Heureusement nous avons en Afrique de l’Ouest l’expérience pour avoir été envahi par le criquet sous toutes ses formes à trois reprises en 1988,1993 et 2004 même si les résultats obtenus dans la lutte n’ont pas été à la hauteur des attentes. Il s’agira à mon avis de mettre toutes ces expériences et compétences en contribution, pour localiser ou de géo localiser exhaustivement tous les champs de pontes qu’ils auraient laissés derrière eux, puisque quand ils arrivent matures ils ne sont pas très voraces leur préoccupation première étant de trouver des sites de pontes favorables pour assurer la survie de leurs progénitures.
Ensuite on déploie suffisamment de moyens humains et matériels(et c’est d’ailleurs là où je vois le rôle des populations locales des militaires et paramilitaires) dans la semaine qui suit les pontes pour que dès l’éclosion des œufs (9e,10e ,11e 12e) quand les conditions seront favorables ,ses équipes de traitements pré positionnées puissent intervenir très rapidement avec moins de pesticides donc moins d’impact sur l’environnement (le traitement étant localisé) ou pour agir plus écologiquement, creuser des tranchés tout autour des champs de ponte pour y piéger les larves néonates.
C’est difficile mais c’est la seule voie de salut pour venir à bout de ce scenario d’invasion.
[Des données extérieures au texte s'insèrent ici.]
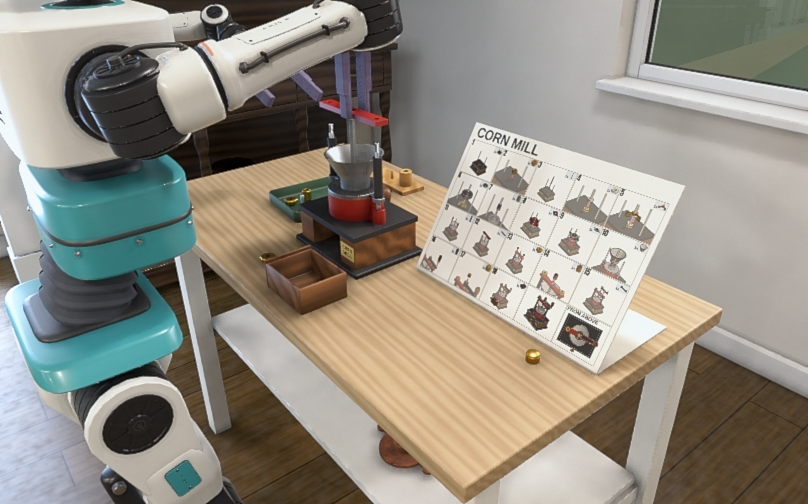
Cette stratégie devra être commune entre le Sénégal et la Mauritanie puisque si ce n’était pas le cas, les larves arrivées au stade imago en Mauritanie pourraient traverser la frontière et venir envahir le Sénégal au milieu de l’hivernage. Cela nécessite évidemment une collaboration étroite et des échanges d’informations entre les deux pays, des prospecteurs expérimentés et aguerris, une population avertie et impliquée dans la surveillance de proximité et des équipes de traitement dynamiques et bien formées dans le maniement des appareils de traitements et la manipulation des pesticides.
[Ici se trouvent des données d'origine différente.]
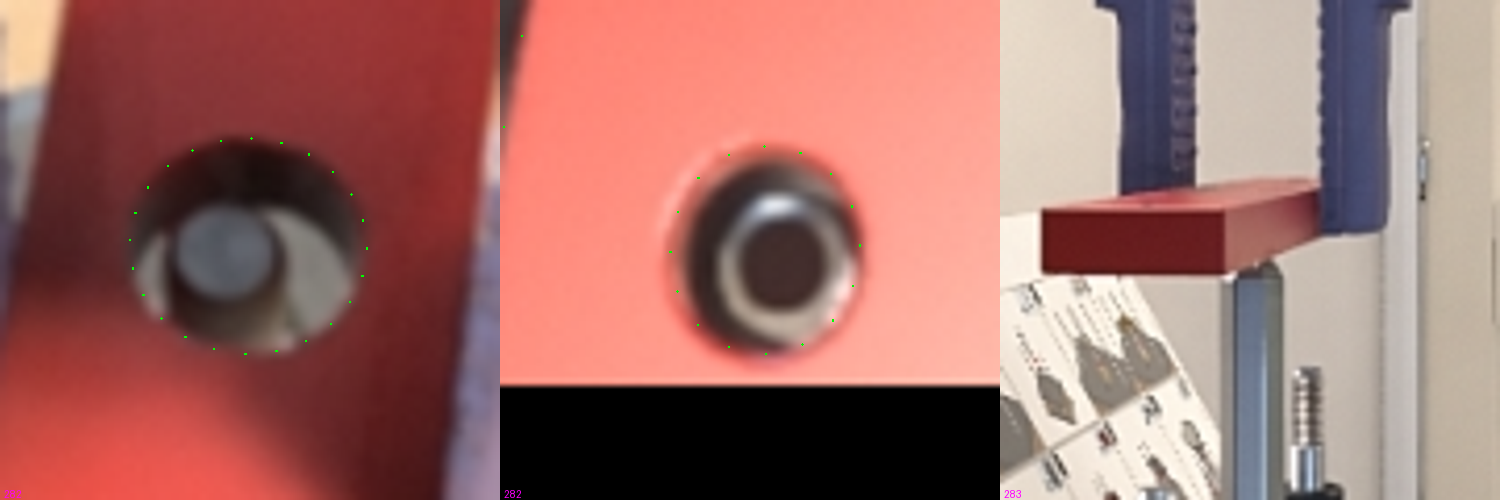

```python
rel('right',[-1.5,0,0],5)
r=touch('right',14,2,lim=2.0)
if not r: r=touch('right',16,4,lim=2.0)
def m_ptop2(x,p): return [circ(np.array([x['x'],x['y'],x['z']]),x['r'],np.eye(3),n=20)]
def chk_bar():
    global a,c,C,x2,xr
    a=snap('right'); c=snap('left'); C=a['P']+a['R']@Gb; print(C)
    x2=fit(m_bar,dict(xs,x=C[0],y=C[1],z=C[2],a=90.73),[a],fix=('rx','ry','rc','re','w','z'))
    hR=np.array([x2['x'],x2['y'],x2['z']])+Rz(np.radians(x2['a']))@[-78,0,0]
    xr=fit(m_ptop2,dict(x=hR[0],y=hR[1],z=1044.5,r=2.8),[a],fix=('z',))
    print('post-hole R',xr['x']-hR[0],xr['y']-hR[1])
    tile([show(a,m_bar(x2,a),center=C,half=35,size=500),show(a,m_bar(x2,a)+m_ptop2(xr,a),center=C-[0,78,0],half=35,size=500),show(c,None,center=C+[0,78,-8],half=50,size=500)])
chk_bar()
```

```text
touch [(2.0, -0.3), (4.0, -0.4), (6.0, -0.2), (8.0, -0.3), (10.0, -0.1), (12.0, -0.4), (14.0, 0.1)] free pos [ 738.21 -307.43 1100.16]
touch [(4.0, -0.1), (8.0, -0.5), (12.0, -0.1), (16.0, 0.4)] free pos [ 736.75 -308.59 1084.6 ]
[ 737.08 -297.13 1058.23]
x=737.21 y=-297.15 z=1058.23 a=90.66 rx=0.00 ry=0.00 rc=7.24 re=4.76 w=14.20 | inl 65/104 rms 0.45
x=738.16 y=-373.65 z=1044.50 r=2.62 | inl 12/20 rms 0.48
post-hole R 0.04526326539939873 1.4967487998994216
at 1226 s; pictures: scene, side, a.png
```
Une autre stratégie qui me semble plus difficile, plus couteuse et plus nocif à l’environnement est de cibler les adultes en déplacements pour les empêcher de pondre ou de se nourrir par des pulvérisations aériennes ou terrestres. Il s’agira ici de suivre un essaim depuis son envol le matin (aux environs de 9h) jusqu’à sa pause au crépuscule (aux environs de19h), le géo localisé et avertir les équipes de traitements pour une intervention immédiate pour empêcher les femelles gravides de pondre et plus tard jusqu’à 9h pour empêcher les imagos de redécoller s’il s’agit d’essaim immature.
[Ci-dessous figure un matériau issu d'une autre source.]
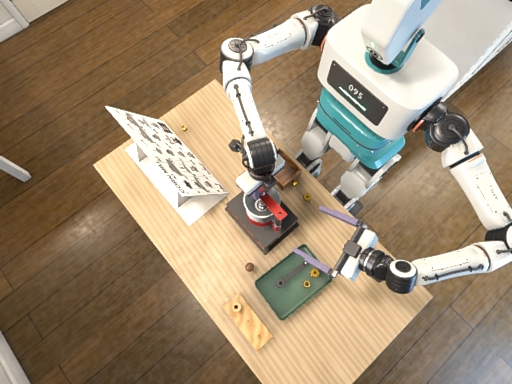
Quelque soit le scénario auquel on pourrait faire face, c’est maintenant qu’il faut prendre toutes les dispositions utiles pour une riposte adéquate et efficace. Les autorités, les décideurs, les techniciens, les populations sont tous interpelés aux risques de voir notre prochaine production agricole et pastorale anéantie par des déprédateurs sans vergogne. Ceci n’est qu’une alerte, à ceux qui ont en charge la question d’en faire l’usage qu’ils en jugeront utile.